Remember this story, from last week's Time magazine, "Pregnancy Boom at Gloucester High":
As summer vacation begins, 17 girls at Gloucester High School are expecting babies—more than four times the number of pregnancies the 1,200-student school had last year. Some adults dismissed the statistic as a blip. Others blamed hit movies like Juno and Knocked Up for glamorizing young unwed mothers. But principal Joseph Sullivan knows at least part of the reason there's been such a spike in teen pregnancies in this Massachusetts fishing town. School officials started looking into the matter as early as October after an unusual number of girls began filing into the school clinic to find out if they were pregnant. By May, several students had returned multiple times to get pregnancy tests, and on hearing the results, "some girls seemed more upset when they weren't pregnant than when they were," Sullivan says. All it took was a few simple questions before nearly half the expecting students, none older than 16, confessed to making a pact to get pregnant and raise their babies together. Then the story got worse. "We found out one of the fathers is a 24-year-old homeless guy," the principal says, shaking his head.
The story created a blogstorm of comment, and we confess to having been tempted to join in. But there was something about the story, despite its source in the increasingly irrelevant legacy media, that sounded fishy.

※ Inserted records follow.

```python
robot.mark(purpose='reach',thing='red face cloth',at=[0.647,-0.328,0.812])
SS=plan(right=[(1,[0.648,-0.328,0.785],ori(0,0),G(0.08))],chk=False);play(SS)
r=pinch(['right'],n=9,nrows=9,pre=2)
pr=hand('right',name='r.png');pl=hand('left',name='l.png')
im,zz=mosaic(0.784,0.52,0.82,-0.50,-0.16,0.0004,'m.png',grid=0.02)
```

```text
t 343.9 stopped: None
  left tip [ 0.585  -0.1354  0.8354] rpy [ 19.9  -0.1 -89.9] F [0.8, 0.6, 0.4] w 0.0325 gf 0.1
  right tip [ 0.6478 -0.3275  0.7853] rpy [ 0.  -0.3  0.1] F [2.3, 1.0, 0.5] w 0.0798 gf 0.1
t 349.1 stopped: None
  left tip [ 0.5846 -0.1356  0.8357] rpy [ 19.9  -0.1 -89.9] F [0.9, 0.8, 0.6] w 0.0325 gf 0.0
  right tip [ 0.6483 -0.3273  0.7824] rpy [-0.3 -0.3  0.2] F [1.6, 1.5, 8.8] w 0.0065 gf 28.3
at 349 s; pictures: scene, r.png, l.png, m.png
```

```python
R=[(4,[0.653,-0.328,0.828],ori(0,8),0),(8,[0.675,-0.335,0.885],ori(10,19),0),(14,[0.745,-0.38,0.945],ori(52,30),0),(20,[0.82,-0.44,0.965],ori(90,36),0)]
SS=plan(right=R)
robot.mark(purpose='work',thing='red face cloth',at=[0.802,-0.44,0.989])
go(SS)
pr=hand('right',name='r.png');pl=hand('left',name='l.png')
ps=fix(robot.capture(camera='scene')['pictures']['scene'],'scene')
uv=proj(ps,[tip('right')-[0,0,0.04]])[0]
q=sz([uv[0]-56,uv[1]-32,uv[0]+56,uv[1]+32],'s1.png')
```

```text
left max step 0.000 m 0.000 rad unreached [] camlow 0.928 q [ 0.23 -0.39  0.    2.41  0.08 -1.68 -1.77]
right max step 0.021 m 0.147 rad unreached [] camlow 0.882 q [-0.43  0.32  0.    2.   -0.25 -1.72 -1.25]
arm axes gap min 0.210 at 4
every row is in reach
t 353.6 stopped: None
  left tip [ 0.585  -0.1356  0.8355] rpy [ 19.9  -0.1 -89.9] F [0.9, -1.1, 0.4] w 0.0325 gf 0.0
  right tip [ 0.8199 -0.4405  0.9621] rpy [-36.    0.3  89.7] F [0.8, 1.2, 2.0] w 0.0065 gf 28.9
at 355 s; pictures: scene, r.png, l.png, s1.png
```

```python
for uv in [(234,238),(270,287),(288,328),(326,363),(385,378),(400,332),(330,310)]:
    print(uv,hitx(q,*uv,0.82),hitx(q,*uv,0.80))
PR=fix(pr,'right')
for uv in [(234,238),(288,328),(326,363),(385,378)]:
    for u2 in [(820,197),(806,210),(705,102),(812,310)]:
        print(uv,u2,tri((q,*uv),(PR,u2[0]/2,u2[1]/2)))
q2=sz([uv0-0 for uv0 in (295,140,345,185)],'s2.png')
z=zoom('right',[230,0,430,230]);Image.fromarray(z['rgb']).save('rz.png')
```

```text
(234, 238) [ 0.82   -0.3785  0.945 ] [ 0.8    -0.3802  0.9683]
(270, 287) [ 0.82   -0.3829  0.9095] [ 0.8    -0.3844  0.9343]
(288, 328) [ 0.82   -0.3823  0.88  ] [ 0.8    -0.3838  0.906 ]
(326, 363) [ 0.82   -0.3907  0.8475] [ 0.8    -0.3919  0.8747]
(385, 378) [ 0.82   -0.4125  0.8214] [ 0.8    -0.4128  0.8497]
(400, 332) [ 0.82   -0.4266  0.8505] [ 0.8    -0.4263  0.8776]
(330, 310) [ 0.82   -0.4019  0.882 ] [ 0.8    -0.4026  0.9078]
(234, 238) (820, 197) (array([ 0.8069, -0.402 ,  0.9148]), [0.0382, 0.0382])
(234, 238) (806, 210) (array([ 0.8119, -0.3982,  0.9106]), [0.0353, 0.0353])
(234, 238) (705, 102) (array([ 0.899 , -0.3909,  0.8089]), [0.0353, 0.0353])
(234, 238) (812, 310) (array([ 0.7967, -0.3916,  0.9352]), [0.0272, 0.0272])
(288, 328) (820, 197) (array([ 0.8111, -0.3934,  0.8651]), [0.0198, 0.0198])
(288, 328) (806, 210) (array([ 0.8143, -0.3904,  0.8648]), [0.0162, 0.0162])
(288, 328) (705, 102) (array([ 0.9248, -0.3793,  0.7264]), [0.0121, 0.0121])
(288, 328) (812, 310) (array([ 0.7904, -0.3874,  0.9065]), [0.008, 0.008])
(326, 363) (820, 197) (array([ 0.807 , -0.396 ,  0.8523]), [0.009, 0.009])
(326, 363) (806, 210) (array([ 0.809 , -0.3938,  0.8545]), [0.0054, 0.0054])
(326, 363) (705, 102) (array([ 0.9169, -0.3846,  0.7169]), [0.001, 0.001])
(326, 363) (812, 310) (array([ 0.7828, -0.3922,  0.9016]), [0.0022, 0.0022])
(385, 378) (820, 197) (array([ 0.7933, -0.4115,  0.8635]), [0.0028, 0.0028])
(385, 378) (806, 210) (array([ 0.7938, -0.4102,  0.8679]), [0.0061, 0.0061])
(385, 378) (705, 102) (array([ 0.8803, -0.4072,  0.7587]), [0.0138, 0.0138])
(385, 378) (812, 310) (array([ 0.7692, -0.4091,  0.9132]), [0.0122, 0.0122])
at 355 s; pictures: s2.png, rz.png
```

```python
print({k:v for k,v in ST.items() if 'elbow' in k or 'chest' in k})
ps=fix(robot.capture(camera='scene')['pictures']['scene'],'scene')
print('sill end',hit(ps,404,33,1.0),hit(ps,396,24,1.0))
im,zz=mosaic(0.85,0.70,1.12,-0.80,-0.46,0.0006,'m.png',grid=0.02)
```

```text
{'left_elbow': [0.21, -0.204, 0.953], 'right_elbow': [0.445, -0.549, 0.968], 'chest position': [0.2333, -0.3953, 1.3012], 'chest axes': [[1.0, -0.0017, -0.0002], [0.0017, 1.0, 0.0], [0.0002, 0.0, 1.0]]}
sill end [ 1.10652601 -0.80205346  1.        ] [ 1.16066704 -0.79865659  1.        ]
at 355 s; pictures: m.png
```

Turns out we were right. The Associated Press now reports:
GLOUCESTER, Mass. -- The Gloucester, Mass. principal who claimed that some of the 17 pregnant girls in his school had made a pact to become pregnant will not attend a meeting of city leaders on the subject.

Mayor Carolyn Kirk did not say why Principal Joseph Sullivan would not be at the meeting she called for Monday with other school, health and city leaders.

Kirk said she and the superintendent have been in close touch with the principal. She reiterated they had no independent information to back up his assertion that some of the 17 girls who became pregnant this year had planned to become pregnant and raise their babies together.

Sullivan has not returned calls for comment since a Time magazine article last week.
The moral of the story? Don't believe everything you read on the Internet.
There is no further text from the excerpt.